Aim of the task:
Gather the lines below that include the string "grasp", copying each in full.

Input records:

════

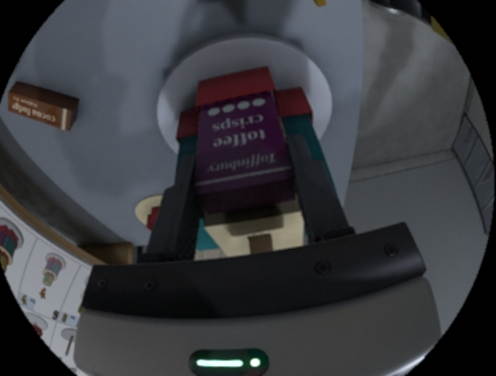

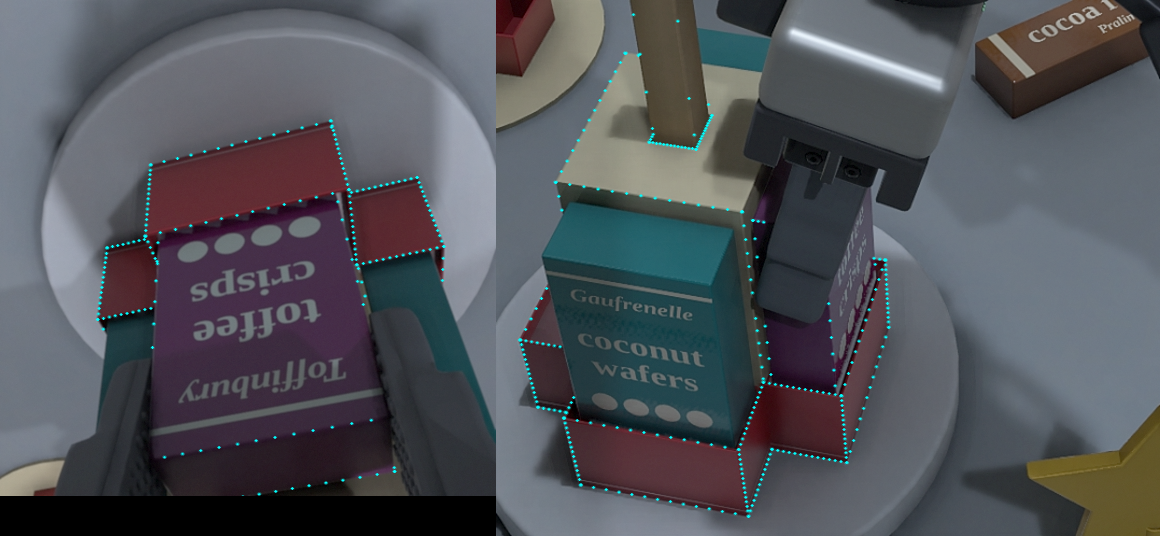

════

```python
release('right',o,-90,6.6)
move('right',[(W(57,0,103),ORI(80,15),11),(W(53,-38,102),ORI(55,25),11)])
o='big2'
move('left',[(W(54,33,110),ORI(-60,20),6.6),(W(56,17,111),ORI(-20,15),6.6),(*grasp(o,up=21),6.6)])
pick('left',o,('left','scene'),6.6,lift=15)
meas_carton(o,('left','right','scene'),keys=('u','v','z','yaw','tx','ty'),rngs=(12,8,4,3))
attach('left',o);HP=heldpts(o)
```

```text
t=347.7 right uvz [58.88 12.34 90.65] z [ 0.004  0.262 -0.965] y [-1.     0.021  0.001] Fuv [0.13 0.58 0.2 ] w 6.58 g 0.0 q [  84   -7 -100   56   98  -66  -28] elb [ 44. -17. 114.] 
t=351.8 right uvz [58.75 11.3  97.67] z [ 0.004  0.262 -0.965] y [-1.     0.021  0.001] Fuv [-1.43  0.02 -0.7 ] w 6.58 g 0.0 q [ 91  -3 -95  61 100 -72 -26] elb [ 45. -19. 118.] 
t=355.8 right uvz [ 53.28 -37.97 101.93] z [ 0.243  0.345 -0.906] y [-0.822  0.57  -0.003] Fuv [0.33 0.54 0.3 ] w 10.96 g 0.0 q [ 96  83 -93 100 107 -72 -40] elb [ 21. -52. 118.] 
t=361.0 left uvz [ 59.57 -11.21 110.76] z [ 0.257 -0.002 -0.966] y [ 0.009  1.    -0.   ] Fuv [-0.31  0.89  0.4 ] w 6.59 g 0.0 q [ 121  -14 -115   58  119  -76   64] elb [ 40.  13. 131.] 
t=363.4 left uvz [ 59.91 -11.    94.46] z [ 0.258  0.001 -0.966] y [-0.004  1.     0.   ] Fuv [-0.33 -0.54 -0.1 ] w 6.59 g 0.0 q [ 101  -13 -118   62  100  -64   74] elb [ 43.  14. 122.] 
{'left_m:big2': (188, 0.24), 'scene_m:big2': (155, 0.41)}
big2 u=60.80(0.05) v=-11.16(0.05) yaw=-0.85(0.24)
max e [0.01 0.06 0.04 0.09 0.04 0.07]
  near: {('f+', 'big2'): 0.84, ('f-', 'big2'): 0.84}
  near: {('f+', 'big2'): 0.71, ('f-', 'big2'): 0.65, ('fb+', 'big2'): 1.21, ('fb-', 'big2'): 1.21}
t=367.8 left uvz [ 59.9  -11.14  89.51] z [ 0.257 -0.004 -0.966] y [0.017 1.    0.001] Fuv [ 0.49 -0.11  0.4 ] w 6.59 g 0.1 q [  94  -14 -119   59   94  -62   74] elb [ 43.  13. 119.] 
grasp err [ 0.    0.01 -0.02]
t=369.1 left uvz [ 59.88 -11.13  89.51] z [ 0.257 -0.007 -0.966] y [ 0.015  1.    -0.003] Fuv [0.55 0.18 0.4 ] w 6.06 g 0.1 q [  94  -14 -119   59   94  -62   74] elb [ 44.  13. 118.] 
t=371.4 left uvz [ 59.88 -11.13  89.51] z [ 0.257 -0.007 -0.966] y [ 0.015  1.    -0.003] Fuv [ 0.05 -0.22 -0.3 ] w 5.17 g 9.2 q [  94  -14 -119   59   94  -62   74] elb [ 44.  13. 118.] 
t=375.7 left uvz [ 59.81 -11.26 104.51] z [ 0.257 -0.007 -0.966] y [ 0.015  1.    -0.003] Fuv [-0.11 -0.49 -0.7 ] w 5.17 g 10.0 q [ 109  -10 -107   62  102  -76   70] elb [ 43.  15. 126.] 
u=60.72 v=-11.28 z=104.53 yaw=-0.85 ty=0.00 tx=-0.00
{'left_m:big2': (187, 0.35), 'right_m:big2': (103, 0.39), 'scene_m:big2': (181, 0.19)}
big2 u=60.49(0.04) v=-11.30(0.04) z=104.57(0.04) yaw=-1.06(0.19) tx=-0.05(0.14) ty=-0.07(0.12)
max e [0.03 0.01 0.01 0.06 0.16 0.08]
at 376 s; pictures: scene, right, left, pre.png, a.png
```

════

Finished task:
move('left',[(W(54,33,110),ORI(-60,20),6.6),(W(56,17,111),ORI(-20,15),6.6),(*grasp(o,up=21),6.6)])
grasp err [ 0.    0.01 -0.02]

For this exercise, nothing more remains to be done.